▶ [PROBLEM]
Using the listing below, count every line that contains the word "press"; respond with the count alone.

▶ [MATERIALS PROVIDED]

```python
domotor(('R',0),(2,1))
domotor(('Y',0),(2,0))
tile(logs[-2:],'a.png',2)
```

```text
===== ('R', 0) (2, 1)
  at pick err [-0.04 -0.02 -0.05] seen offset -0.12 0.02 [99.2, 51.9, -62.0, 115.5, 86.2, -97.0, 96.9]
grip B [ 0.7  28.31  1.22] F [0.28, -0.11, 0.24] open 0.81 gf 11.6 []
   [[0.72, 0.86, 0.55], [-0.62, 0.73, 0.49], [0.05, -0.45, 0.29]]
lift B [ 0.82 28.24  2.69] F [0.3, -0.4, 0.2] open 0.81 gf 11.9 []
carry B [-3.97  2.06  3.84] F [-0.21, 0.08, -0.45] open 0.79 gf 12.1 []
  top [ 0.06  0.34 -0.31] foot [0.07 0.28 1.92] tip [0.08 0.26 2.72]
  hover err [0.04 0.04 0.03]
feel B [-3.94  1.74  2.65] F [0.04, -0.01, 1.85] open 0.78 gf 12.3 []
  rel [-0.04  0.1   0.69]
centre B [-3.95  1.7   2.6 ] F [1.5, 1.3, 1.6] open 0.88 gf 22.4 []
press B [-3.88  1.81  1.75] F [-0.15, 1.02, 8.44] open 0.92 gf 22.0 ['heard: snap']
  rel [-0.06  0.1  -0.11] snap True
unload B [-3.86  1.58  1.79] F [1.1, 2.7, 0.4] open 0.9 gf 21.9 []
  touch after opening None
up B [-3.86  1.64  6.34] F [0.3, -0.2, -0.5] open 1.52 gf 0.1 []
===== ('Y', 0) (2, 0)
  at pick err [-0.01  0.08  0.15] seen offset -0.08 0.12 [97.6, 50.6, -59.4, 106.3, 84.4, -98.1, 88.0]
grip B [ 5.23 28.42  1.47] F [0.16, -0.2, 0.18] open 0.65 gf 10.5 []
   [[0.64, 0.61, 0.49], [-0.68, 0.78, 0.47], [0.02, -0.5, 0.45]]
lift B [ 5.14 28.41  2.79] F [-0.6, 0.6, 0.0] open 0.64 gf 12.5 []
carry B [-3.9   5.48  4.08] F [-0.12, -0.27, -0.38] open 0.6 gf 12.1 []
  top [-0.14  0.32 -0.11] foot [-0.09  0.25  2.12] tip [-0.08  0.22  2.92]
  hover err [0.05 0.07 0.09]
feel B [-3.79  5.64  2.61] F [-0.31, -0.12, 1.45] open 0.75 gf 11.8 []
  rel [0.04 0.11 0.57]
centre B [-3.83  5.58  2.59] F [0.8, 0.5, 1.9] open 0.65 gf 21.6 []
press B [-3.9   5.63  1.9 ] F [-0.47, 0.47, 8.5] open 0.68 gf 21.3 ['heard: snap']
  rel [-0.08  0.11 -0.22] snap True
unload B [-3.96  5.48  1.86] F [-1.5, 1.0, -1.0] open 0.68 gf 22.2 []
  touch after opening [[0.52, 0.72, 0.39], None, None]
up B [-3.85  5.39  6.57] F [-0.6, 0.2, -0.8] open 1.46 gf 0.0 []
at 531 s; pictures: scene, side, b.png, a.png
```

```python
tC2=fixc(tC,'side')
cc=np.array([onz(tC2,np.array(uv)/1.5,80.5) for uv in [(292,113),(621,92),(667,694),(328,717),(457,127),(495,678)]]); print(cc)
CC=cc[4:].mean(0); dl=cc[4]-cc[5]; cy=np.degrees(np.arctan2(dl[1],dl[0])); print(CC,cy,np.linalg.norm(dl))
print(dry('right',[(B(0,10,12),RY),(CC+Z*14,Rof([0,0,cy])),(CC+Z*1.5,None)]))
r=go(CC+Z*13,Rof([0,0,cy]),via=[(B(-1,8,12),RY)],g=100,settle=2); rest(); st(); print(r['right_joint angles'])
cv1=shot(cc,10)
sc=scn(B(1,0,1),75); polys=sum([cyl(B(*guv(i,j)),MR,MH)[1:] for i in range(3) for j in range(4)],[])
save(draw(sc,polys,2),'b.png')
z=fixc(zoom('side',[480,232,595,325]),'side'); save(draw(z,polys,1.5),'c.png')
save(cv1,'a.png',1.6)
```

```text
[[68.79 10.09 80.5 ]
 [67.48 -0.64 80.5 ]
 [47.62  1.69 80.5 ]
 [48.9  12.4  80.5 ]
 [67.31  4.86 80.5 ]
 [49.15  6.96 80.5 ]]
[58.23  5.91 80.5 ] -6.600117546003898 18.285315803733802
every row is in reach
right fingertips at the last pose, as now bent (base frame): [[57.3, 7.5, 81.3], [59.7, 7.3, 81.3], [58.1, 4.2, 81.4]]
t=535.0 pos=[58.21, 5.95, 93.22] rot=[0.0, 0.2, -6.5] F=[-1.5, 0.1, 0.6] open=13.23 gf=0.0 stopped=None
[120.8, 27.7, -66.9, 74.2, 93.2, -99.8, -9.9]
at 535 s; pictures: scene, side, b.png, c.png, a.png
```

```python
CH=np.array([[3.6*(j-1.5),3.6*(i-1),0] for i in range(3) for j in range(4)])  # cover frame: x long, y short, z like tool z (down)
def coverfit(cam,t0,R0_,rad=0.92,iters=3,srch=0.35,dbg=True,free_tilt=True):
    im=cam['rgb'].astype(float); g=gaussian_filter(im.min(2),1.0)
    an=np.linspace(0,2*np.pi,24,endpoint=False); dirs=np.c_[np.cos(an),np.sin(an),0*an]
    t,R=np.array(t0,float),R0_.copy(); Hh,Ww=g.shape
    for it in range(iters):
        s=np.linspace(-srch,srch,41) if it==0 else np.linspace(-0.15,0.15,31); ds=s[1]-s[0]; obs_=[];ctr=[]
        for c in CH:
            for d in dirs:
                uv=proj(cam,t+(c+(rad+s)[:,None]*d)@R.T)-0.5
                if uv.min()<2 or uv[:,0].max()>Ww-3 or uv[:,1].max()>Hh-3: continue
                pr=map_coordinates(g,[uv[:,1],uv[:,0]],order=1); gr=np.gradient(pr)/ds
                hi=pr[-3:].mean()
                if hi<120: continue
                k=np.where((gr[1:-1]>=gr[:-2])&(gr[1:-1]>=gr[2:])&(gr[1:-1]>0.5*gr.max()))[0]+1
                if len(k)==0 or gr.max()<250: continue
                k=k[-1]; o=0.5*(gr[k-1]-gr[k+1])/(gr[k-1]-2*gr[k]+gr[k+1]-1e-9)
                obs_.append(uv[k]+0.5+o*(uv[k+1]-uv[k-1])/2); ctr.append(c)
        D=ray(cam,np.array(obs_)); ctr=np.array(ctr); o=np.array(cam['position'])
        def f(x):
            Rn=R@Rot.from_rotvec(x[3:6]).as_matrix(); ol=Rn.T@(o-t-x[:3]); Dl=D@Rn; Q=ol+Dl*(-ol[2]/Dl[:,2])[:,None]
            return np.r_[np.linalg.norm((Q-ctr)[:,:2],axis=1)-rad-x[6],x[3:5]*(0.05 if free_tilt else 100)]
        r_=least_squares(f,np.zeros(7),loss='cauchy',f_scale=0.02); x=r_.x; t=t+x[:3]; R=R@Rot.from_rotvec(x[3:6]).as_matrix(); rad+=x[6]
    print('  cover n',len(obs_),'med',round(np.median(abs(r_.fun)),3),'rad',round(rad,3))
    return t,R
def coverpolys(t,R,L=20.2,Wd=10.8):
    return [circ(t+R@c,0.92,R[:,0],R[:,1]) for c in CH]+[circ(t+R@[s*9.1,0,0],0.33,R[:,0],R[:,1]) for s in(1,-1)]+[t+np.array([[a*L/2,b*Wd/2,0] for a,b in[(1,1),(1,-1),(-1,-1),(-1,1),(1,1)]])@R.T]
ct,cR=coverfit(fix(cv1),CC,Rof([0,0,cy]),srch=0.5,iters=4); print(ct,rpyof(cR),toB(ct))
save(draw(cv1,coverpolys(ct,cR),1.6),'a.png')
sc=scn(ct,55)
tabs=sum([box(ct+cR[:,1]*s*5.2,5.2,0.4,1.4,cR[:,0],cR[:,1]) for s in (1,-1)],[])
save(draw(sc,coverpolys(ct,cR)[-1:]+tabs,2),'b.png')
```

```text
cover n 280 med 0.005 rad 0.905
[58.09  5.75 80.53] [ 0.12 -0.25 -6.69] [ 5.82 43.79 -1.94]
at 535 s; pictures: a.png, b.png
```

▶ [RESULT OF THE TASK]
2